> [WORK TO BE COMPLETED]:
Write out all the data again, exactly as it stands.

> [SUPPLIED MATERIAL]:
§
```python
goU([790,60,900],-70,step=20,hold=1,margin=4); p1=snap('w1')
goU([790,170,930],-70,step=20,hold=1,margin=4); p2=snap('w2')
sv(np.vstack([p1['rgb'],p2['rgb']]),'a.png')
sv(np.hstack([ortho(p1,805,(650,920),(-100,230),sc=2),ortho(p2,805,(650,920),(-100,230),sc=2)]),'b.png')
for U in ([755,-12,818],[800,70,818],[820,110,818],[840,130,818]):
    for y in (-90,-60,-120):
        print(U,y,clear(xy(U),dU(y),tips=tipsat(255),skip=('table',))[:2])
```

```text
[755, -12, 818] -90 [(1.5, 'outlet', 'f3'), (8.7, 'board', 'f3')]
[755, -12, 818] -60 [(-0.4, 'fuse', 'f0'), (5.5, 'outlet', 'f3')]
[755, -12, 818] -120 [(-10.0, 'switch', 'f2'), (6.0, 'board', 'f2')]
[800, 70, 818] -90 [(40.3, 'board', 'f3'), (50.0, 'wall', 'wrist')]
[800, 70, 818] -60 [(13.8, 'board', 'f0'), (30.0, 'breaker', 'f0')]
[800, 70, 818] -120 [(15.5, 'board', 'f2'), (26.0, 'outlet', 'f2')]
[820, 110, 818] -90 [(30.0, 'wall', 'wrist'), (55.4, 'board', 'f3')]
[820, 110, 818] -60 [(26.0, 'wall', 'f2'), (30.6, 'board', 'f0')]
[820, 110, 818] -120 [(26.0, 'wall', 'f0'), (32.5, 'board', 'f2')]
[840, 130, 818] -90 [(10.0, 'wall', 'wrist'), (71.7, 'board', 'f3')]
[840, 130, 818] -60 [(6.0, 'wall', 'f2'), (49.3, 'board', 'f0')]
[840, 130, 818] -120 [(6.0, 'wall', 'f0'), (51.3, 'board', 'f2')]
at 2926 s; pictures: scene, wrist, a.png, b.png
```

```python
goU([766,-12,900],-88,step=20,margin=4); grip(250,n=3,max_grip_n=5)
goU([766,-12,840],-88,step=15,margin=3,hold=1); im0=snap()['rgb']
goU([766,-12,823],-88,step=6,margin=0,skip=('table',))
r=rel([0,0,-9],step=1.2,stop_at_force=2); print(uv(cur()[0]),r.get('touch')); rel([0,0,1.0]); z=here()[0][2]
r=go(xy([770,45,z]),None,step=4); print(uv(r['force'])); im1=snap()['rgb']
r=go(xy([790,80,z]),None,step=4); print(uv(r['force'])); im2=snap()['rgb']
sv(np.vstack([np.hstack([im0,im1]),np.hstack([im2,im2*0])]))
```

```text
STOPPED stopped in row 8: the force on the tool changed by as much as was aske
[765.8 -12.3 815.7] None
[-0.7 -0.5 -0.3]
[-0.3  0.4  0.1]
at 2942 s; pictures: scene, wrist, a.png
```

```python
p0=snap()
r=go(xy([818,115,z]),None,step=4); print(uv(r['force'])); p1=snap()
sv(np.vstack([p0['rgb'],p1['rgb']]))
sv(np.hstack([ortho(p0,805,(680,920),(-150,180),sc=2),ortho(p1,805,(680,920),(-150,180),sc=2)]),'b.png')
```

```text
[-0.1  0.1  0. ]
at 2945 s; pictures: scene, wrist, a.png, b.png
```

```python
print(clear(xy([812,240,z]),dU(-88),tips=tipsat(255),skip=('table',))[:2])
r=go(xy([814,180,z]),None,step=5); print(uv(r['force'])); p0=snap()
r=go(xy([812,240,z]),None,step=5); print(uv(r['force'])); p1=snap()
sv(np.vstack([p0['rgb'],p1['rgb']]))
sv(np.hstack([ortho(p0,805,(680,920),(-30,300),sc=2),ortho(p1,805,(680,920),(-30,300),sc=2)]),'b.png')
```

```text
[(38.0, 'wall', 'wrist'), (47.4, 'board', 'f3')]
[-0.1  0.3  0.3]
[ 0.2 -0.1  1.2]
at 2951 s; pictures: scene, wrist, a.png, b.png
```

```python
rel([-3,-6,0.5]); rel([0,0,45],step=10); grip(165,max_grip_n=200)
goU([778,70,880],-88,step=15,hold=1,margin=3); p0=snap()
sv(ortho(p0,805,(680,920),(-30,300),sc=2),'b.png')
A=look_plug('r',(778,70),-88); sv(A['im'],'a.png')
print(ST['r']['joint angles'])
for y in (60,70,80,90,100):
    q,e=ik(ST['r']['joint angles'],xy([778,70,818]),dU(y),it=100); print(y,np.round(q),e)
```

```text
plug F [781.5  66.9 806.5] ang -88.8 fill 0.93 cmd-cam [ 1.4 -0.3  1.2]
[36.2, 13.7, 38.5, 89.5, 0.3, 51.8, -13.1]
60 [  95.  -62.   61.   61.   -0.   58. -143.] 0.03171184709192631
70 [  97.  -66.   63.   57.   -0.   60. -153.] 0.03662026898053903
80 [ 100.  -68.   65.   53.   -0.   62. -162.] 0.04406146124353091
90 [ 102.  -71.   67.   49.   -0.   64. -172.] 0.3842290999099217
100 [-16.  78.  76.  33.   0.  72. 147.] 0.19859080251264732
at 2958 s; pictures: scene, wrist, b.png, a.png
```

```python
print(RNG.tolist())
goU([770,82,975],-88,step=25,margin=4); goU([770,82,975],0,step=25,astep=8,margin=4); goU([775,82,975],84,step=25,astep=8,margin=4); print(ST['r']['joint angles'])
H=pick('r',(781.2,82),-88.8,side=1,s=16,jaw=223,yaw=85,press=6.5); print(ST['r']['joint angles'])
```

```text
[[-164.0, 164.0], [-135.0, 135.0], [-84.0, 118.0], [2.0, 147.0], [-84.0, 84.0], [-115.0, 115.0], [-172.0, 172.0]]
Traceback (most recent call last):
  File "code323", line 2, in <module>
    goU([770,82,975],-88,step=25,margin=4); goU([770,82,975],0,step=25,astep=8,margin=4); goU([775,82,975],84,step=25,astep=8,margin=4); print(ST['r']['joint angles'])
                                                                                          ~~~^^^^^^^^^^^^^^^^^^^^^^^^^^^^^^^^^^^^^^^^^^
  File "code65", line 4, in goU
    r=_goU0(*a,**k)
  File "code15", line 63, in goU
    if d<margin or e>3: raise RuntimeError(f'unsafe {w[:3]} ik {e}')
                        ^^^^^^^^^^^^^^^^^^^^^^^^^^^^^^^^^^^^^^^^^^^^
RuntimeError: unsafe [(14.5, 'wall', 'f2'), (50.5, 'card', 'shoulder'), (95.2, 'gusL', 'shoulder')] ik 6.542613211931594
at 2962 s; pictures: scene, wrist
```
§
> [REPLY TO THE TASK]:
```python
goU([790,60,900],-70,step=20,hold=1,margin=4); p1=snap('w1')
goU([790,170,930],-70,step=20,hold=1,margin=4); p2=snap('w2')
sv(np.vstack([p1['rgb'],p2['rgb']]),'a.png')
sv(np.hstack([ortho(p1,805,(650,920),(-100,230),sc=2),ortho(p2,805,(650,920),(-100,230),sc=2)]),'b.png')
for U in ([755,-12,818],[800,70,818],[820,110,818],[840,130,818]):
    for y in (-90,-60,-120):
        print(U,y,clear(xy(U),dU(y),tips=tipsat(255),skip=('table',))[:2])
```

```text
[755, -12, 818] -90 [(1.5, 'outlet', 'f3'), (8.7, 'board', 'f3')]
[755, -12, 818] -60 [(-0.4, 'fuse', 'f0'), (5.5, 'outlet', 'f3')]
[755, -12, 818] -120 [(-10.0, 'switch', 'f2'), (6.0, 'board', 'f2')]
[800, 70, 818] -90 [(40.3, 'board', 'f3'), (50.0, 'wall', 'wrist')]
[800, 70, 818] -60 [(13.8, 'board', 'f0'), (30.0, 'breaker', 'f0')]
[800, 70, 818] -120 [(15.5, 'board', 'f2'), (26.0, 'outlet', 'f2')]
[820, 110, 818] -90 [(30.0, 'wall', 'wrist'), (55.4, 'board', 'f3')]
[820, 110, 818] -60 [(26.0, 'wall', 'f2'), (30.6, 'board', 'f0')]
[820, 110, 818] -120 [(26.0, 'wall', 'f0'), (32.5, 'board', 'f2')]
[840, 130, 818] -90 [(10.0, 'wall', 'wrist'), (71.7, 'board', 'f3')]
[840, 130, 818] -60 [(6.0, 'wall', 'f2'), (49.3, 'board', 'f0')]
[840, 130, 818] -120 [(6.0, 'wall', 'f0'), (51.3, 'board', 'f2')]
at 2926 s; pictures: scene, wrist, a.png, b.png
```

```python
goU([766,-12,900],-88,step=20,margin=4); grip(250,n=3,max_grip_n=5)
goU([766,-12,840],-88,step=15,margin=3,hold=1); im0=snap()['rgb']
goU([766,-12,823],-88,step=6,margin=0,skip=('table',))
r=rel([0,0,-9],step=1.2,stop_at_force=2); print(uv(cur()[0]),r.get('touch')); rel([0,0,1.0]); z=here()[0][2]
r=go(xy([770,45,z]),None,step=4); print(uv(r['force'])); im1=snap()['rgb']
r=go(xy([790,80,z]),None,step=4); print(uv(r['force'])); im2=snap()['rgb']
sv(np.vstack([np.hstack([im0,im1]),np.hstack([im2,im2*0])]))
```

```text
STOPPED stopped in row 8: the force on the tool changed by as much as was aske
[765.8 -12.3 815.7] None
[-0.7 -0.5 -0.3]
[-0.3  0.4  0.1]
at 2942 s; pictures: scene, wrist, a.png
```

```python
p0=snap()
r=go(xy([818,115,z]),None,step=4); print(uv(r['force'])); p1=snap()
sv(np.vstack([p0['rgb'],p1['rgb']]))
sv(np.hstack([ortho(p0,805,(680,920),(-150,180),sc=2),ortho(p1,805,(680,920),(-150,180),sc=2)]),'b.png')
```

```text
[-0.1  0.1  0. ]
at 2945 s; pictures: scene, wrist, a.png, b.png
```

```python
print(clear(xy([812,240,z]),dU(-88),tips=tipsat(255),skip=('table',))[:2])
r=go(xy([814,180,z]),None,step=5); print(uv(r['force'])); p0=snap()
r=go(xy([812,240,z]),None,step=5); print(uv(r['force'])); p1=snap()
sv(np.vstack([p0['rgb'],p1['rgb']]))
sv(np.hstack([ortho(p0,805,(680,920),(-30,300),sc=2),ortho(p1,805,(680,920),(-30,300),sc=2)]),'b.png')
```

```text
[(38.0, 'wall', 'wrist'), (47.4, 'board', 'f3')]
[-0.1  0.3  0.3]
[ 0.2 -0.1  1.2]
at 2951 s; pictures: scene, wrist, a.png, b.png
```

```python
rel([-3,-6,0.5]); rel([0,0,45],step=10); grip(165,max_grip_n=200)
goU([778,70,880],-88,step=15,hold=1,margin=3); p0=snap()
sv(ortho(p0,805,(680,920),(-30,300),sc=2),'b.png')
A=look_plug('r',(778,70),-88); sv(A['im'],'a.png')
print(ST['r']['joint angles'])
for y in (60,70,80,90,100):
    q,e=ik(ST['r']['joint angles'],xy([778,70,818]),dU(y),it=100); print(y,np.round(q),e)
```

```text
plug F [781.5  66.9 806.5] ang -88.8 fill 0.93 cmd-cam [ 1.4 -0.3  1.2]
[36.2, 13.7, 38.5, 89.5, 0.3, 51.8, -13.1]
60 [  95.  -62.   61.   61.   -0.   58. -143.] 0.03171184709192631
70 [  97.  -66.   63.   57.   -0.   60. -153.] 0.03662026898053903
80 [ 100.  -68.   65.   53.   -0.   62. -162.] 0.04406146124353091
90 [ 102.  -71.   67.   49.   -0.   64. -172.] 0.3842290999099217
100 [-16.  78.  76.  33.   0.  72. 147.] 0.19859080251264732
at 2958 s; pictures: scene, wrist, b.png, a.png
```

```python
print(RNG.tolist())
goU([770,82,975],-88,step=25,margin=4); goU([770,82,975],0,step=25,astep=8,margin=4); goU([775,82,975],84,step=25,astep=8,margin=4); print(ST['r']['joint angles'])
H=pick('r',(781.2,82),-88.8,side=1,s=16,jaw=223,yaw=85,press=6.5); print(ST['r']['joint angles'])
```

```text
[[-164.0, 164.0], [-135.0, 135.0], [-84.0, 118.0], [2.0, 147.0], [-84.0, 84.0], [-115.0, 115.0], [-172.0, 172.0]]
Traceback (most recent call last):
  File "code323", line 2, in <module>
    goU([770,82,975],-88,step=25,margin=4); goU([770,82,975],0,step=25,astep=8,margin=4); goU([775,82,975],84,step=25,astep=8,margin=4); print(ST['r']['joint angles'])
                                                                                          ~~~^^^^^^^^^^^^^^^^^^^^^^^^^^^^^^^^^^^^^^^^^^
  File "code65", line 4, in goU
    r=_goU0(*a,**k)
  File "code15", line 63, in goU
    if d<margin or e>3: raise RuntimeError(f'unsafe {w[:3]} ik {e}')
                        ^^^^^^^^^^^^^^^^^^^^^^^^^^^^^^^^^^^^^^^^^^^^
RuntimeError: unsafe [(14.5, 'wall', 'f2'), (50.5, 'card', 'shoulder'), (95.2, 'gusL', 'shoulder')] ik 6.542613211931594
at 2962 s; pictures: scene, wrist
```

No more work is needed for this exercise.